Do we really need a warning label on a bottle of Drano stating that ingesting the contents could result in death?  Is it really necessary to stamp “Do Not Eat” on those little packets of silica gel that came in the box with your new stereo?  Do you need someone to tell you not to put a firecracker in your mouth?  You would be hard pressed to find anybody who has actually done any of those things, yet texting while driving is common enough that it has become one of the leading causes of vehicle accidents.

You might think that distracting one’s self from the road while controlling a two-ton or more vehicle would be tantamount to drinking Drano, therefore, nobody would do it.  Sadly, it happens all too often.  For example, in 2009, a 30-year-old school teacher in Endwell, New York was killed by one of her own students… a teenager who was texting while driving.

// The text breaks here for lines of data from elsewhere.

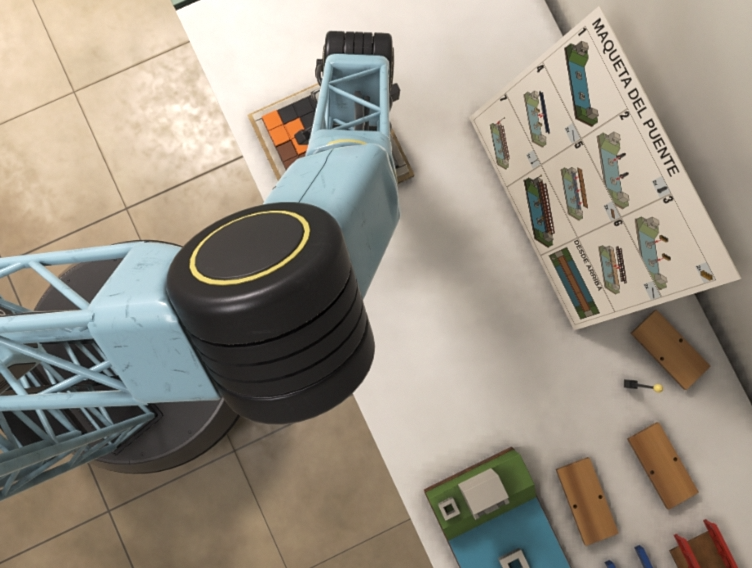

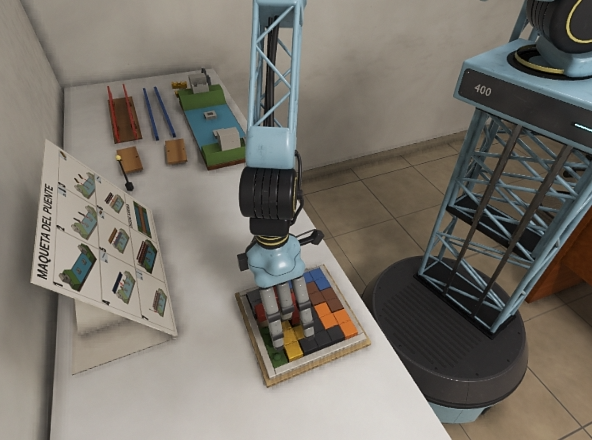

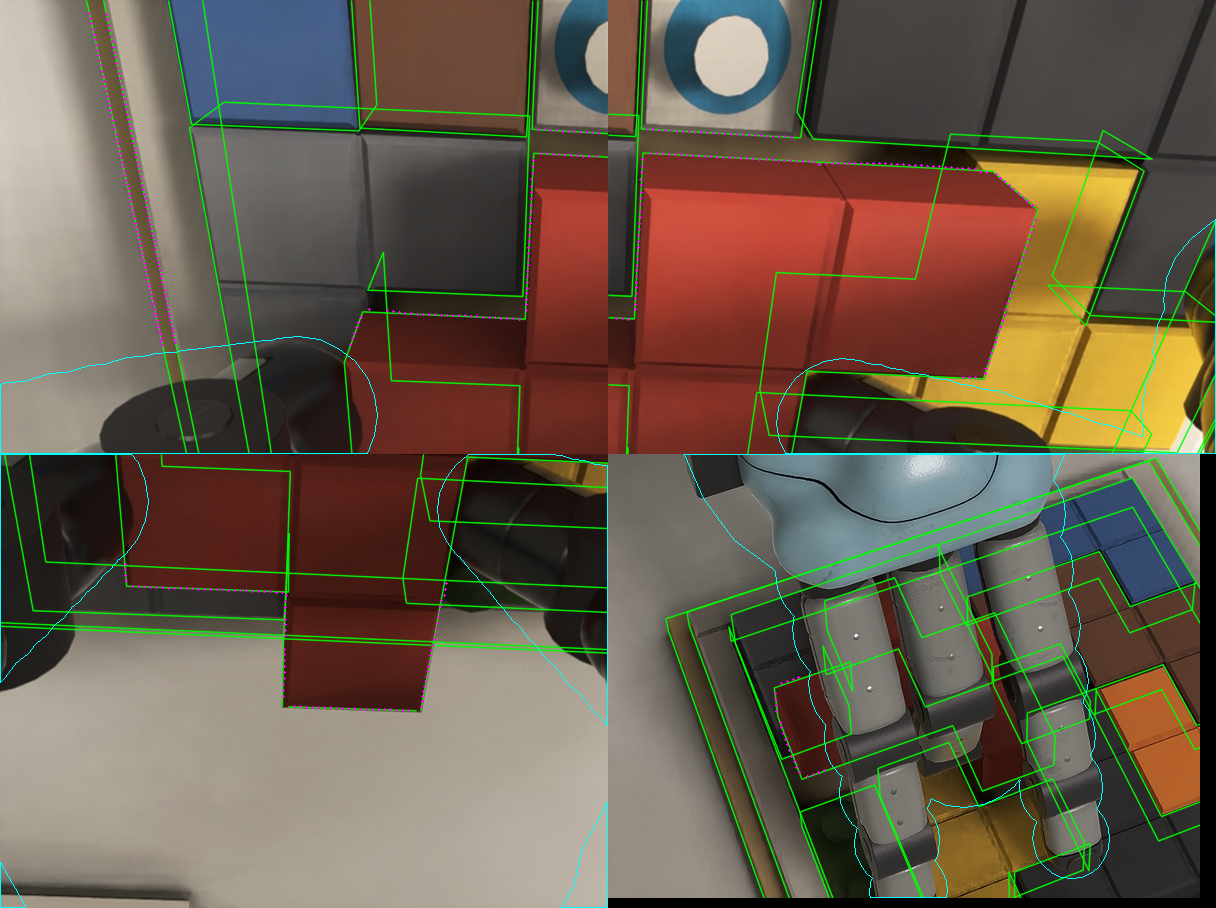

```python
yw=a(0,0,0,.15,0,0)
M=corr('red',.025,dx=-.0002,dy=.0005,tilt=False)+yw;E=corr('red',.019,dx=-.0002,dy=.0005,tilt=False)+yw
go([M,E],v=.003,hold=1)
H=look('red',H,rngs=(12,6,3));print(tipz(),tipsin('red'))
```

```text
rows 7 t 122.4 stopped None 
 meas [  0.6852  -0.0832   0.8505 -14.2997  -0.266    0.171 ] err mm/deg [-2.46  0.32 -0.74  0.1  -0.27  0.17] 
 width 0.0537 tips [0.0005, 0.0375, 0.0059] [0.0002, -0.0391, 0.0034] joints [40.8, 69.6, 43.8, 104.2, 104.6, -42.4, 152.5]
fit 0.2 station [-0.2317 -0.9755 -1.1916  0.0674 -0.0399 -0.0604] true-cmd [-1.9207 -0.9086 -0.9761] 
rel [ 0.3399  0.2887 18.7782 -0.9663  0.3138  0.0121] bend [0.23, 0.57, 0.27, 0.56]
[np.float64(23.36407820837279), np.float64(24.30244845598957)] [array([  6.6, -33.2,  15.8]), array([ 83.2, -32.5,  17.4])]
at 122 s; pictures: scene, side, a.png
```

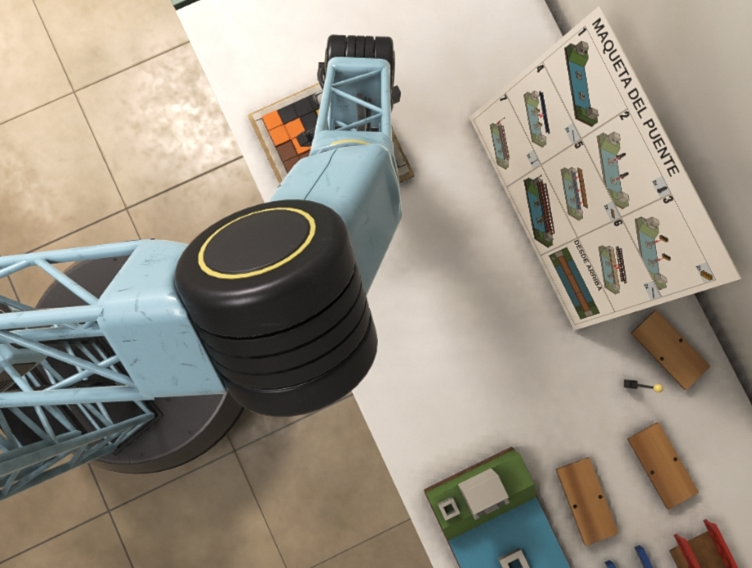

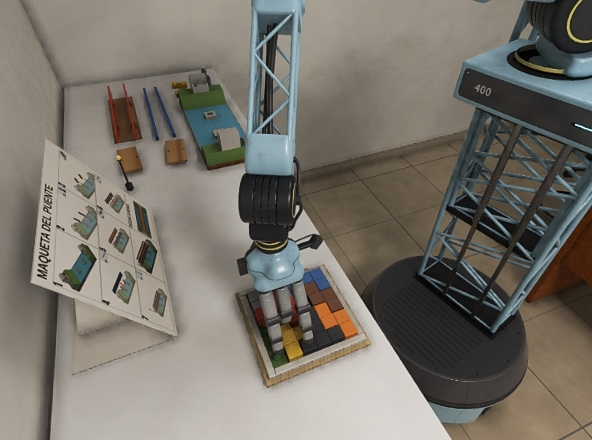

It seems ridiculous that laws have had to be passed making such an activity illegal, much like warning labels on chemical bottles, but it’s a statement of how common it is.  The 2008 Chatsworth train collision in Los Angeles, California was blamed on the operator of one of the trains missing a signal due to sending a text message.  That tragedy killed 25 people, including the distracted Metrolink engineer.

In June 2009, Car and Driver magazine conducted a study and found that reaction times and stopping distances increased 36 feet for reading texts, and nearly doubled to 70 feet for writing and sending a text.  By way of comparison, being legally drunk only increased stopping distances by four feet over an unimpaired driver.

Another study by the Virginia Tech Transportation Institute a month later showed that drivers took their eyes off the road for an average of four to five seconds while sending a text… long enough to travel the length of a football field.  That’s one hundred yards of other vehicles, bicyclists, pedestrians, and various other obstacles in harm’s way.

Unfortunately, studies in many of the states that have passed laws and bans on cell phone use show that accident statistics continue to rise in spite of those restrictions.